I'm basing this mostly off comments by Mastodon members and employees and other high profile contributors. I agree that it may not rise to an official position, but the effect is very obvious if you use privacy protecting browser plugins like uMatrix. On Mastodon instances, in contrast to virtually every other site on the Internet, you never see connections to third party servers without signalling the intent to do so. I think that's reflective of the attitude Mastodon contributors have on the subject. Quotes:

It would definitely not be safe, secure, privacy-preserving, or promote a robust, standards-based version of interoperability to directly assume every remote server implements the Mastodon API and then make requests directly to them to expose the user's IP address. If we did choose to implement this, we would need to proxy the request through the local instance server to hide the user's IP, and then have the local instance server transform the ActivityPub-formatted payload into a standard REST format.

Source: https://github.com/mastodon/mastodon/issues/20529#issuecomment-1312589717

Hotlinking would be a privacy risk

Source: https://github.com/mastodon/mastodon/issues/18237#issuecomment-1114418903

as an end-user, when using Mastodon, you don't ever load anything that is not explicitly approved by the instance admin (except for embedded previews, but they are behind a click-through)

Source: https://github.com/mastodon/mastodon/issues/14349#issuecomment-660487529


Especially since the Federation model already places high levels of trust in remote servers, are users really being put at more risk when they leak their IPs to a remote instance?

Does it really? I see the federation model as an attempt to strictly limit the extent to which instances have to trust each other, and Mastodon's attempt to protect user privacy builds on that.
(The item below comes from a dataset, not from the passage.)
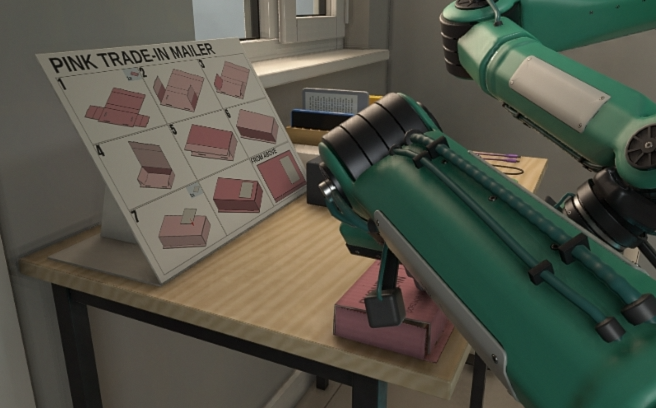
What's an example you have in mind?


there will always be bugs so I think something like using Tor is the only safe option.

Advertising this as a blanket feature of Mastodon would be a bad idea, to be sure. Tor is appropriate for anyone who needs to keep their IP concealed no matter what, especially if they need privacy from their own instance admin. This is more about having a consistent attitude towards a best practice, and providing users with some insight into why Mastodon is making the decisions it makes. For example, knowing why I have to click to see embedded media, or why I can't see the full list of followers for a remote account. You can explain that without giving the (false) impression that Mastodon will keep your activity 100% private.

SamStephens commented 1 year ago

@afontenot

I'm basing this mostly off comments by Mastodon members and employees and other high profile contributors. I agree that it may not rise to an official position

My thinking here is that we'd all be better off if it was an official position. Understanding the principles, reasoning and motivation behind Mastodon's privacy and security posture helps us as users to understand the consequences of using the application, and it helps us as contributors to ensure our suggestions for bug fixes, features, and implementations align with said posture.

Especially since the Federation model already places high levels of trust in remote servers, are users really being put at more risk when they leak their IPs to a remote instance? Does it really? I see the federation model as an attempt to strictly limit the extent to which instances have to trust each other, and Mastodon's attempt to protect user privacy builds on that. What's an example you have in mind?

My thinking is that we completely trust remote instances in terms of content they control; we place complete trust in them to be honest about who their users are and what they do.

This is why I like the idea of an official position. Because that's how we understand what kinds of privacy goals Mastodon considers important, why we trust remote servers in some ways, but not others.